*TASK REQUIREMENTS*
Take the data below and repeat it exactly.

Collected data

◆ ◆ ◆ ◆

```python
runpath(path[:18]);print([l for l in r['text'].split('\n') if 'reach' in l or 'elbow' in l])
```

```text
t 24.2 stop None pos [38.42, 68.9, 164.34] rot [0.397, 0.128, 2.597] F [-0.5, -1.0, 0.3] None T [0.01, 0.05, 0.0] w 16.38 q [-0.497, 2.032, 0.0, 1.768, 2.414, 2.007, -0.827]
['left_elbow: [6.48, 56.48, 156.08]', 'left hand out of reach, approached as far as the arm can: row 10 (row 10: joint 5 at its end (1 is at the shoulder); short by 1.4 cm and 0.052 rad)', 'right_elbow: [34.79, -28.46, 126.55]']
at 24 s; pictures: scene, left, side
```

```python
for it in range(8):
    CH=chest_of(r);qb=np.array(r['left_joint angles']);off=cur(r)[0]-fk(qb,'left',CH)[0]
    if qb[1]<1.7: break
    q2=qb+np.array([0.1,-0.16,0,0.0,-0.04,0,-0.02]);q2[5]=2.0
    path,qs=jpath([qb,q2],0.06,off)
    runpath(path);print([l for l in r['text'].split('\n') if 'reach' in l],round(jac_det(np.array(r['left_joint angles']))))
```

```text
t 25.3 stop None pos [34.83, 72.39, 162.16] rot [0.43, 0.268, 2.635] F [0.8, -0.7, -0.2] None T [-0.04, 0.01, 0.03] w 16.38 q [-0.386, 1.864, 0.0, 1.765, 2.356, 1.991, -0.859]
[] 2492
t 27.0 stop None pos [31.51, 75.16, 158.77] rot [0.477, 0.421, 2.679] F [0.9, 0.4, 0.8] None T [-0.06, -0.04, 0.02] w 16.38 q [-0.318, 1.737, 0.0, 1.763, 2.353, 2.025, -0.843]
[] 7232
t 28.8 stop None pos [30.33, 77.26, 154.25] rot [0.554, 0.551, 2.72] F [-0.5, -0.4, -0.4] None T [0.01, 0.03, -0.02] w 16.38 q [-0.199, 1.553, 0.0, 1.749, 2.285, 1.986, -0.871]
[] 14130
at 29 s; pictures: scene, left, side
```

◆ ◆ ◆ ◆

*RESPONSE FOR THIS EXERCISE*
```python
runpath(path[:18]);print([l for l in r['text'].split('\n') if 'reach' in l or 'elbow' in l])
```

```text
t 24.2 stop None pos [38.42, 68.9, 164.34] rot [0.397, 0.128, 2.597] F [-0.5, -1.0, 0.3] None T [0.01, 0.05, 0.0] w 16.38 q [-0.497, 2.032, 0.0, 1.768, 2.414, 2.007, -0.827]
['left_elbow: [6.48, 56.48, 156.08]', 'left hand out of reach, approached as far as the arm can: row 10 (row 10: joint 5 at its end (1 is at the shoulder); short by 1.4 cm and 0.052 rad)', 'right_elbow: [34.79, -28.46, 126.55]']
at 24 s; pictures: scene, left, side
```

```python
for it in range(8):
    CH=chest_of(r);qb=np.array(r['left_joint angles']);off=cur(r)[0]-fk(qb,'left',CH)[0]
    if qb[1]<1.7: break
    q2=qb+np.array([0.1,-0.16,0,0.0,-0.04,0,-0.02]);q2[5]=2.0
    path,qs=jpath([qb,q2],0.06,off)
    runpath(path);print([l for l in r['text'].split('\n') if 'reach' in l],round(jac_det(np.array(r['left_joint angles']))))
```

```text
t 25.3 stop None pos [34.83, 72.39, 162.16] rot [0.43, 0.268, 2.635] F [0.8, -0.7, -0.2] None T [-0.04, 0.01, 0.03] w 16.38 q [-0.386, 1.864, 0.0, 1.765, 2.356, 1.991, -0.859]
[] 2492
t 27.0 stop None pos [31.51, 75.16, 158.77] rot [0.477, 0.421, 2.679] F [0.9, 0.4, 0.8] None T [-0.06, -0.04, 0.02] w 16.38 q [-0.318, 1.737, 0.0, 1.763, 2.353, 2.025, -0.843]
[] 7232
t 28.8 stop None pos [30.33, 77.26, 154.25] rot [0.554, 0.551, 2.72] F [-0.5, -0.4, -0.4] None T [0.01, 0.03, -0.02] w 16.38 q [-0.199, 1.553, 0.0, 1.749, 2.285, 1.986, -0.871]
[] 14130
at 29 s; pictures: scene, left, side
```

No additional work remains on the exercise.